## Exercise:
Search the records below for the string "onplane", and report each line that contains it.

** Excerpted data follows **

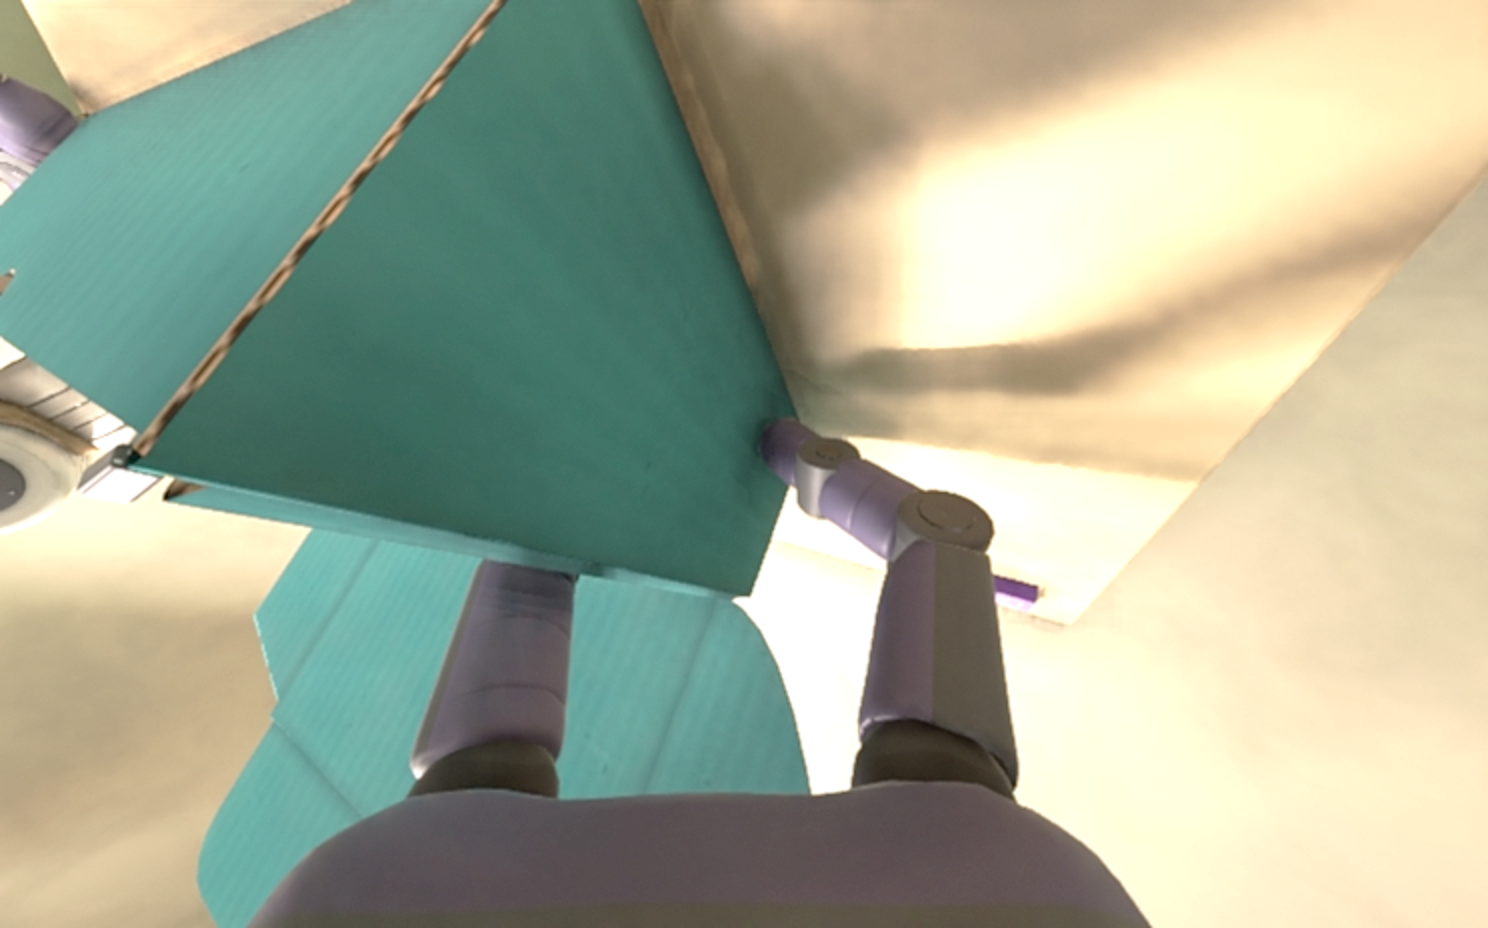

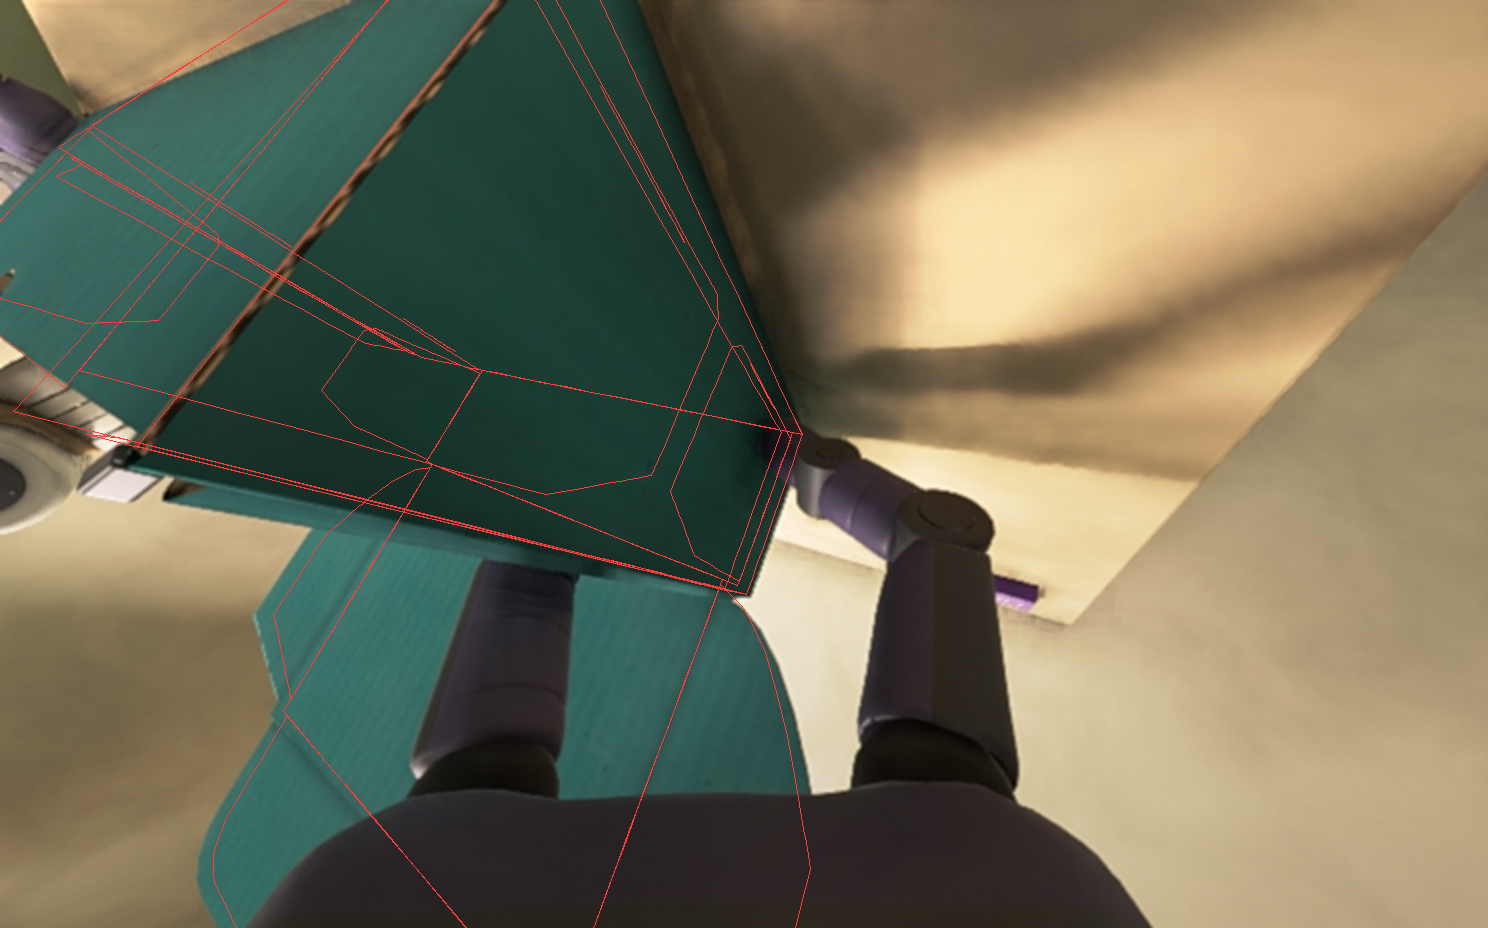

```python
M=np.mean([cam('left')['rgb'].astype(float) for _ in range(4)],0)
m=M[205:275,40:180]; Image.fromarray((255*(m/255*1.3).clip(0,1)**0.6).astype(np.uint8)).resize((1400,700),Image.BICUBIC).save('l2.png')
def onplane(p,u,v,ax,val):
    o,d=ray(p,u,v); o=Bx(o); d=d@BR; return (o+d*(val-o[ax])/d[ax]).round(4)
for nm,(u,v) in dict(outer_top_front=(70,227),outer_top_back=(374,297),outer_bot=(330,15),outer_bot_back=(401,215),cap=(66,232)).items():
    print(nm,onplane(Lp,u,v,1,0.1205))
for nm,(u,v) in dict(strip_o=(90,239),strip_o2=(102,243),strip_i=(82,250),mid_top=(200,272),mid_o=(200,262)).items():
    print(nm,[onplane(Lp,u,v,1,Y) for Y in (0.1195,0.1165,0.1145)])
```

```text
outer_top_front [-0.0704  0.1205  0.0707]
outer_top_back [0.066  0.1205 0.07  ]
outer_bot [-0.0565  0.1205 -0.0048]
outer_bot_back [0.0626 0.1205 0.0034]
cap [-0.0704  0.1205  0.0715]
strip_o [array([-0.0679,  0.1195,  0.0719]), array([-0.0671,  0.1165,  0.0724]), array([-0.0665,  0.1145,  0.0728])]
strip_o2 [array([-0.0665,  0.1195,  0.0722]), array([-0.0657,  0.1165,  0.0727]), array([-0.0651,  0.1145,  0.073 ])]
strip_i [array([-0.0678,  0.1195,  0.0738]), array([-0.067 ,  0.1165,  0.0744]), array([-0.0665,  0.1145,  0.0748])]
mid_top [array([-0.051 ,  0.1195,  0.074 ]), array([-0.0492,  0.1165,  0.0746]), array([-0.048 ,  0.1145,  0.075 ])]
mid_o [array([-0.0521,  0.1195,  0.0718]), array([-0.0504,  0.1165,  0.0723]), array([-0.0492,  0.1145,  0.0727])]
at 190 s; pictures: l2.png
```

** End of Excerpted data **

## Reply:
def onplane(p,u,v,ax,val):
    print(nm,onplane(Lp,u,v,1,0.1205))
    print(nm,[onplane(Lp,u,v,1,Y) for Y in (0.1195,0.1165,0.1145)])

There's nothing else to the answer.